April 10, 2014
- “Taxpayers” have recovered bailout money? The joke about the newest IPO
- 1,816% gains on the poster child of the 2008 Panic: If you missed out, your next chance is coming
- Because a 96% loss in purchasing power over 100 years isn’t enough…
- Biding his time: Elmerraji on where stocks stand after a week’s sharp ups and downs
- The ultimate soccer fan’s keepsake… the strange statistical certainty of the IMF… one more laugh and a sensible perspective on Putin… and more!
Ally Financial went public this morning at $25. As we write, it’s down to $24.51.
As you might know, we don’t like IPOs as a rule. Actually, we hate them. The best time to buy is usually before they go public. (You’re not an accredited investor with the right connections? The system’s designed to shut you out.) The second-best time to buy is some weeks or months after the IPO.
So we’ll wait and see on Ally. But we bring it up this morning to help illustrate how some of the most lucrative profits can be found in the most unlikely places. And you don’t have to be an accredited investor with a net worth of $1 million or more to pull it off…
To begin, we must revisit Ally’s seamy history.
For all its touchy-feely TV commercials, few people are likely aware Ally is in fact the shiny new coat of paint on the rotted edifice once known as General Motors Acceptance Corp. — GMAC, the finance arm of GM.
Too many subprime home loans and too many 0%-for-72-month auto loans in the early 2000s finally did in GMAC during the Panic of 2008. The firm took a $17.2 billion bailout; in exchange, Uncle Sam took a majority stake.
“Ahead of the IPO,” Reuters informs us, “taxpayers have recovered $15.3 billion.”
We love it whenever the media say “taxpayers” benefit from schemes like these. If that’s true, where’s our damn check?
But we digress. Again, we bring up Ally because 1) it’s timely and 2) it reminds us of an opportunity we’re kicking ourselves for overlooking…
One of the biggest and best opportunities of the last 12 months lay within another casualty of the 2008 crisis.
In September of that year, the feds took over Fannie Mae — one of the “government-sponsored enterprises” that got in too deep with shady mortgage lending. After flailing about for nearly two more years, Fannie announced on June 16, 2010, it would be delisted from the New York Stock Exchange.

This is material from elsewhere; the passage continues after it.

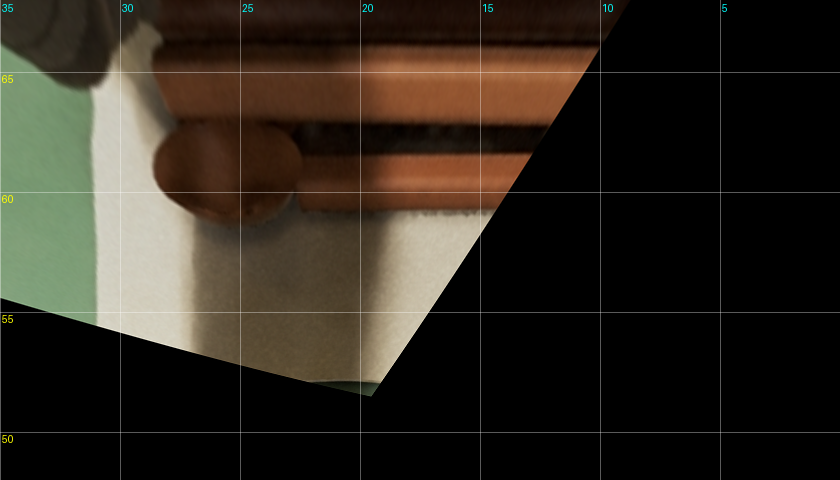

But shares continue to trade on the Over-the-Counter Bulletin Board.
“In February,” says our newest analyst Rick Pearson, “this company delivered a 2-for-1 earnings treat that rocketed shares up in double time.

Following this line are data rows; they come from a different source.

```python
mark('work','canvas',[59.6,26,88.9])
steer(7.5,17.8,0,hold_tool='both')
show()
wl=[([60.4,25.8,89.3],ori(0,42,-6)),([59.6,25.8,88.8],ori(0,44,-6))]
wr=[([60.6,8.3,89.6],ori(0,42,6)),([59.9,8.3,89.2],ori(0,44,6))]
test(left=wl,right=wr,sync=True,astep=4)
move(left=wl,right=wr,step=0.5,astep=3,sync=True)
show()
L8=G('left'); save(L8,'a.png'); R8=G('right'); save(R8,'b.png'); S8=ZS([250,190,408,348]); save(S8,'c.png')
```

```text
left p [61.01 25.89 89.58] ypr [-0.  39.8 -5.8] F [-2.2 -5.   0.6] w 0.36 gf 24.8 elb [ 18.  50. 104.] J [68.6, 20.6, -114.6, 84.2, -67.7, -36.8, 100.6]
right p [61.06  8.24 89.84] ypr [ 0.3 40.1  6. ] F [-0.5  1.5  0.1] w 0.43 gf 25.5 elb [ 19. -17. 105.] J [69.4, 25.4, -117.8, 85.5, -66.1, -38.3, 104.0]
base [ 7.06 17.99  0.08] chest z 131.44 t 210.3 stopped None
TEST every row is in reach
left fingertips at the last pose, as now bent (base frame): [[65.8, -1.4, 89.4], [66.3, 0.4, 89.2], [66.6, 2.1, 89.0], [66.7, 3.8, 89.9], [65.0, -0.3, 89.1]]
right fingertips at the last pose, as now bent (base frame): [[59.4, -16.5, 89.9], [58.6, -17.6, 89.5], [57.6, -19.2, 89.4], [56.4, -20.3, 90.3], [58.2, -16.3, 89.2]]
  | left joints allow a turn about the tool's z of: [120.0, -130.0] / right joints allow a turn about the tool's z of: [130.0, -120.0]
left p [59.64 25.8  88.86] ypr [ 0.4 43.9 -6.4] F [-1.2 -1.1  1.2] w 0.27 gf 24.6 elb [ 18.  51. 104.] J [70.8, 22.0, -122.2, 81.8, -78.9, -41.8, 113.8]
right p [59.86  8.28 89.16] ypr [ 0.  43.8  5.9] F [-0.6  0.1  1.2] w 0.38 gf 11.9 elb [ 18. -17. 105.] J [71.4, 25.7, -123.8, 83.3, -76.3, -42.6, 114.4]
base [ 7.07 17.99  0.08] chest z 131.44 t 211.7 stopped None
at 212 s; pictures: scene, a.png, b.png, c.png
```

“First off, the mortgage giant delivered record profits of $84 billion in 2013, to cap off eight consecutive profitable quarters.

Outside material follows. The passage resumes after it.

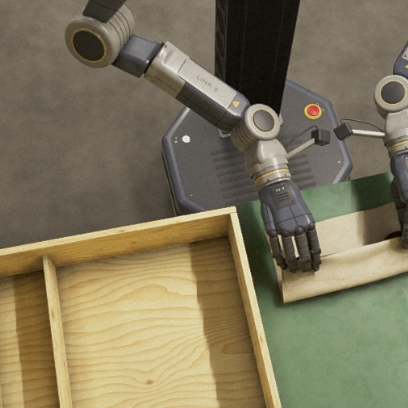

“Second, that meant it could hand over $7.2 billion in dividend payments so that it was no longer in hock to the federal government, but had, in fact, poured more into the coffers of the Fed than they’d received in their 2008 bailout.
“Investors took this as a positive sign… a possible signal that FNMA could stand on its own once more.”
Indeed, that was the third of three big ramps in Fannie Mae: 260% in six days… 1,260% in 10 weeks… and up to 1,816% in less than a year.

“That’s enough to turn $5,000 into $95,800,” says Rick, performing a little napkin math. “Not bad for a year’s salary — and making it in mere days is life-changing.”
Again, we’re sorry we didn’t tip you off to this play back in February. But we’ve done the next best thing: We’ve brought Rick on board to deliver plays just like it from here on.
Fannie Mae is a prime example of what Rick calls a “Newton Profit Trigger” — an event that sparks a fast — but lasting — change in a company’s share price. He’s spent nearly a decade spotting them.
“I got a little burned out working 80- to 90-hour weeks on Wall Street,” he explains. “So in 2005, I decided to take a year off. After my first trades on my own… that ‘year off’ became the rest of my days!”
He walked away from a seven-figure salary and began trading for himself. “It didn’t take long to discover the catalysts that gave my investments an edge.”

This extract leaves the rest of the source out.